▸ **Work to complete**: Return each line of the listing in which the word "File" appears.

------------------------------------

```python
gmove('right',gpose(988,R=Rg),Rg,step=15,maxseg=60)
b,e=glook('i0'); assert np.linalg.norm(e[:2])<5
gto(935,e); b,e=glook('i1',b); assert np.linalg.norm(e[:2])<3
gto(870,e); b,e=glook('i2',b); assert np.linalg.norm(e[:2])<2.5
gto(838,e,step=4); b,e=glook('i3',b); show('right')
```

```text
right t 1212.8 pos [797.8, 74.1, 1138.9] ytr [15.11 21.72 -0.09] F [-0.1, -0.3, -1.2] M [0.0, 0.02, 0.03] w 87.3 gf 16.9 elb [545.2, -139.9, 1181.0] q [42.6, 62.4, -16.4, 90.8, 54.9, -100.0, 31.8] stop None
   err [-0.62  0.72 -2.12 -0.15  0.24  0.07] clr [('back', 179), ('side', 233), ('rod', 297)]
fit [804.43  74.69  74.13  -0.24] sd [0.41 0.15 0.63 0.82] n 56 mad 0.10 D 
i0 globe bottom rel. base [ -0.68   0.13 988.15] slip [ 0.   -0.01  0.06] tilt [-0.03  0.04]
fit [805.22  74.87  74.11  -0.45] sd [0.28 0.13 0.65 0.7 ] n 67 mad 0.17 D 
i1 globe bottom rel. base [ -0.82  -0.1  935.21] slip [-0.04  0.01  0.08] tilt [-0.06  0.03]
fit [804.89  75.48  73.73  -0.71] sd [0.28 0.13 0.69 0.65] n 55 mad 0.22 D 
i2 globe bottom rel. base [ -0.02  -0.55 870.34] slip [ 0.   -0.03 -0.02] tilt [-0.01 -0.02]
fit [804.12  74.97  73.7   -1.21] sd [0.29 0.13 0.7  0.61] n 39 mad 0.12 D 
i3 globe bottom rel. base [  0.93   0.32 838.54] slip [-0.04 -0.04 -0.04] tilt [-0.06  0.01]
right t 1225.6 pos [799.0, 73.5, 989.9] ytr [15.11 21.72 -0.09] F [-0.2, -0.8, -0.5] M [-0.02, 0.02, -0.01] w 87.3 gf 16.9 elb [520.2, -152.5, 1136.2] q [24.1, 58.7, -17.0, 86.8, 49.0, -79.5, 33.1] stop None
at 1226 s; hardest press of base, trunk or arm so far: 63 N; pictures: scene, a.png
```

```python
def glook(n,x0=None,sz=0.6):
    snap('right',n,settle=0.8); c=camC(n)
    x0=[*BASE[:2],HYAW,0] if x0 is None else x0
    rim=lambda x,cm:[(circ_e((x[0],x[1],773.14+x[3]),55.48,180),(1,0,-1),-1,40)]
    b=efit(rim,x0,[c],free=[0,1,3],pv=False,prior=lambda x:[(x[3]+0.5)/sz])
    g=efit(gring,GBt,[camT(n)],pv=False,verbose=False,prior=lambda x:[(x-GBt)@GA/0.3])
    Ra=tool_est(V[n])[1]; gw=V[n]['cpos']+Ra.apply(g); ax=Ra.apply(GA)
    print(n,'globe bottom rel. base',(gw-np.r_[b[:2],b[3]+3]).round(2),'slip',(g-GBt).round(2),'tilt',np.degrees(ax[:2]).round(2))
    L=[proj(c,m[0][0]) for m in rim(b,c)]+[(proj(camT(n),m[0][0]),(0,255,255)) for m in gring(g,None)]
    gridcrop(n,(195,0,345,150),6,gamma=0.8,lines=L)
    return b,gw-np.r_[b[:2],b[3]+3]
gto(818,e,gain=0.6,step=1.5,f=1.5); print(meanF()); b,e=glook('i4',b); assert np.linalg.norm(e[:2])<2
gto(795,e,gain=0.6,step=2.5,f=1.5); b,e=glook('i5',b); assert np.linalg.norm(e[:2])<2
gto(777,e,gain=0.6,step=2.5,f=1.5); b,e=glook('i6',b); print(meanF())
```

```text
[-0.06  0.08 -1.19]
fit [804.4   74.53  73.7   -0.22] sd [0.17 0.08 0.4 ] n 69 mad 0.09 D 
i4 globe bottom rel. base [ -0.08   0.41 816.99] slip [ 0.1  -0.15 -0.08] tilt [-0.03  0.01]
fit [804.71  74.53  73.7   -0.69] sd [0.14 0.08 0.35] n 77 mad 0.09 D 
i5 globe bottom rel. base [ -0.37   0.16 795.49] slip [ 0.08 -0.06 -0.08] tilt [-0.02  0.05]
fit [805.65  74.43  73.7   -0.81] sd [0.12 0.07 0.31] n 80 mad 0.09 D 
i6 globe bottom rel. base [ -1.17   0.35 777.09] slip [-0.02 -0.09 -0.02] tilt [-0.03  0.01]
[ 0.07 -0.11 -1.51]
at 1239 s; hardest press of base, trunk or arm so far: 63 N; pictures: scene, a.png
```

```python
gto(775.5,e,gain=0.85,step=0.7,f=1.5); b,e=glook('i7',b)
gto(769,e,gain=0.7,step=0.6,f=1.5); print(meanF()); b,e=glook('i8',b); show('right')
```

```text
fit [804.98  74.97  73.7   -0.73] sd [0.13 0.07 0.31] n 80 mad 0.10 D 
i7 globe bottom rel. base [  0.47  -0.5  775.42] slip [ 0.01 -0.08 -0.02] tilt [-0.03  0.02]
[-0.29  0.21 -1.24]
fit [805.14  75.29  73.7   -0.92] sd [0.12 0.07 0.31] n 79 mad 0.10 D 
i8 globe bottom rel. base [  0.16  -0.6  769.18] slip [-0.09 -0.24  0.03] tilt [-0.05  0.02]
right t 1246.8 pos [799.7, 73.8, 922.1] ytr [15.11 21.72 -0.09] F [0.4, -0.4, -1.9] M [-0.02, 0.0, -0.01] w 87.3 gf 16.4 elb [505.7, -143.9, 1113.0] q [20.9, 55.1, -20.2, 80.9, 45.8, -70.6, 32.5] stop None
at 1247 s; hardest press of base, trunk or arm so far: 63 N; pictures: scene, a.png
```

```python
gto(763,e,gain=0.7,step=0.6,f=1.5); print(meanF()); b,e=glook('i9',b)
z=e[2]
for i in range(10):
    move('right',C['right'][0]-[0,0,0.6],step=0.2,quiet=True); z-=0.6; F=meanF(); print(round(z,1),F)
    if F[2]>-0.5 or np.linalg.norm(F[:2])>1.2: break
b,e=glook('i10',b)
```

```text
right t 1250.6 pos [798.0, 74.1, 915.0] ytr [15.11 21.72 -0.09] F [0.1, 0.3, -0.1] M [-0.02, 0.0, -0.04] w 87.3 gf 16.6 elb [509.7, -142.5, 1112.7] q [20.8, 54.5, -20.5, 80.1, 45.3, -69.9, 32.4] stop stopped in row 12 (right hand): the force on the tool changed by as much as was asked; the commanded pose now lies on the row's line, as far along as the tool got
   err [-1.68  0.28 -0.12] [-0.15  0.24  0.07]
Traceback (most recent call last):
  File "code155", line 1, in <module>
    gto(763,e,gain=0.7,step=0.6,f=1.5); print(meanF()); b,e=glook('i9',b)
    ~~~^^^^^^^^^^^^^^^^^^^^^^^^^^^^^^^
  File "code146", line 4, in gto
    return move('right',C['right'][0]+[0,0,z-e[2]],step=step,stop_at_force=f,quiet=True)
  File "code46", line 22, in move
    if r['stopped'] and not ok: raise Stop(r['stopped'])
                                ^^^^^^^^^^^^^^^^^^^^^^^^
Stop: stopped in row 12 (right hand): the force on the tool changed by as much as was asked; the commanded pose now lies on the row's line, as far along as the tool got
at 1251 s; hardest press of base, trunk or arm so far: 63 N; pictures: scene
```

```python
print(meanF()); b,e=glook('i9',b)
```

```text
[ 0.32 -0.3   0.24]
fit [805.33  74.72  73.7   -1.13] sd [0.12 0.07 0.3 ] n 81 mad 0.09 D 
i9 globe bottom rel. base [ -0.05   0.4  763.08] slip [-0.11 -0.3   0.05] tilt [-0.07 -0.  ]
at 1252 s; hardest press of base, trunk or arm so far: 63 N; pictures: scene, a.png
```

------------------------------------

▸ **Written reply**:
  File "code155", line 1, in <module>
  File "code146", line 4, in gto
  File "code46", line 22, in move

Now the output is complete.